Королевский салон был только прелюдией, великолепной репетицией, подготовившей Эжена к колоссальной серии росписей, работа над которыми продолжалась отныне и беспрерывно в течение двадцати лет.
После того как в 1833 году Тьер поручил ему роспись салона, заказы подобного рода следуют вплотную, один за другим. Ни одному французскому художнику в девятнадцатом веке не удалось расписать такое количество стен.
Этот огромный и продолжительный труд соответственно изменил самый ритм биографии Эжена Делакруа; приподняв над временем, вырвав из времени, он придал этой биографии необычайную слитность. Подобно пассажиру, сошедшему с поезда, Эжен теперь предоставил другим торопиться, он избрал свой собственный ритм, он спокойно шествовал теперь по равнине, ограниченной двумя рубежами громадной двадцатилетней работы. И все события, происходившие с ним на пути, были подчинены этому грандиозному ритму.
Между тем в мнении большинства, в господствующем, общепринятом мнении, он оставался тем же самым художником морга, чумы и холеры, разрушителем, варваром, каким был во времена «Сарданапала» и «Хиосской резни».
«Мы не скажем, этот человек шарлатан; но мы скажем, он подобен шарлатану!..
Мы не обвиним управление изящных искусств города Парижа за выбор, который оно сделало, поручив Эжену Делакруа столь трудную работу. Но мы слишком хорошо знаем здравые и благородные мысли, господствующие обыкновенно на его совещаниях, чтобы не обличить это управление в том, что в данном случае его принудили сделать этот выбор.
И мы обвиняем людей, занимающих места в наших законодательных собраниях, интригующих и ходатайствующих в пользу тех, кто обязан своей репутацией не таланту, знанию и умению, а кумовству, партийности и дерзости», — так писал «Журналь дез Артист», когда преемник Тьера Монталиве поручил Эжену роспись колоссальной библиотеки в том же Бурбонском дворце.
«И этому художнику, столь нерадивому к своей славе, столь неуверенному в своем ремесле, поручили один из величайших заказов эпохи!» — возмущалась «Конститусьонель», которая, кстати, принадлежала теперь доктору Верону, бывшему директору оперы, покровителю артистов, богачу, филантропу. Но, вероятно, сам доктор Верон здесь ни при чем: жертвуя своими симпатиями, он поддерживал принцип свободы печати. Тем не менее этот разгневанный хор причинял много страданий Эжену. Он был чувствителен. Но он был еще более тверд.

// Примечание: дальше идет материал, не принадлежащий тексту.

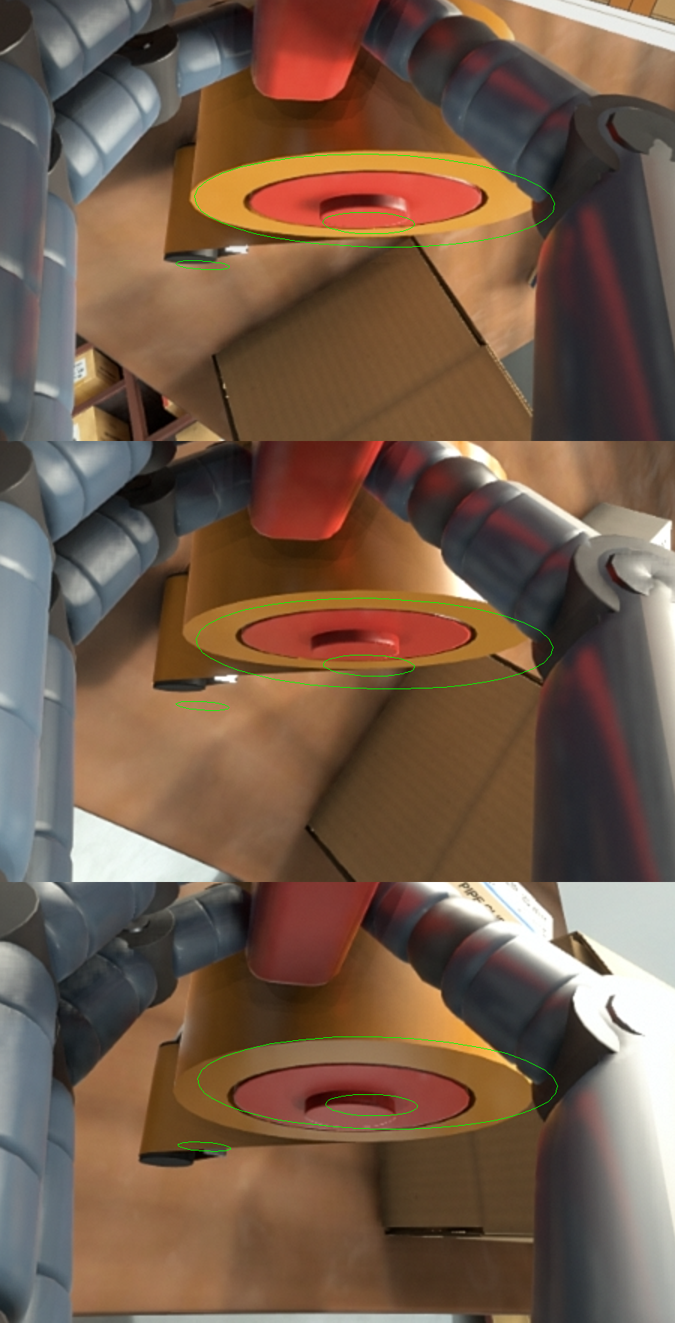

Росписи в королевском салоне Эжен Делакруа закончил в 1838 году. Они встречены были восторгом друзей и раздражением, недоверием, некоторой даже боязнью большинства посетителей: публике казалось, что ее хотят одурачить, они подозревали некий подвох. В самом деле, когда общеприняты и узаконены были сюжеты античные, когда в- моде была строгая классика, этот выдумщик, этот нахал размалевывал на гигантских холстах варварские кровавые сцены, его пьяная кисть наслаждалась, живописуя язвы и раны, пепел и кровь, старые башмаки и лохмотья. Теперь, когда публика, наконец, оказалась приученной к жанру, к истории, к занимательным сценам и симпатичным костюмам, он преподносит вам аллегорию, скучные символы, величие, на которое всем наплевать. Опять Церера, Юнона и Марс, опять эта латынь, опять эта невероятная важность — художник не должен быть важнее, чем публика!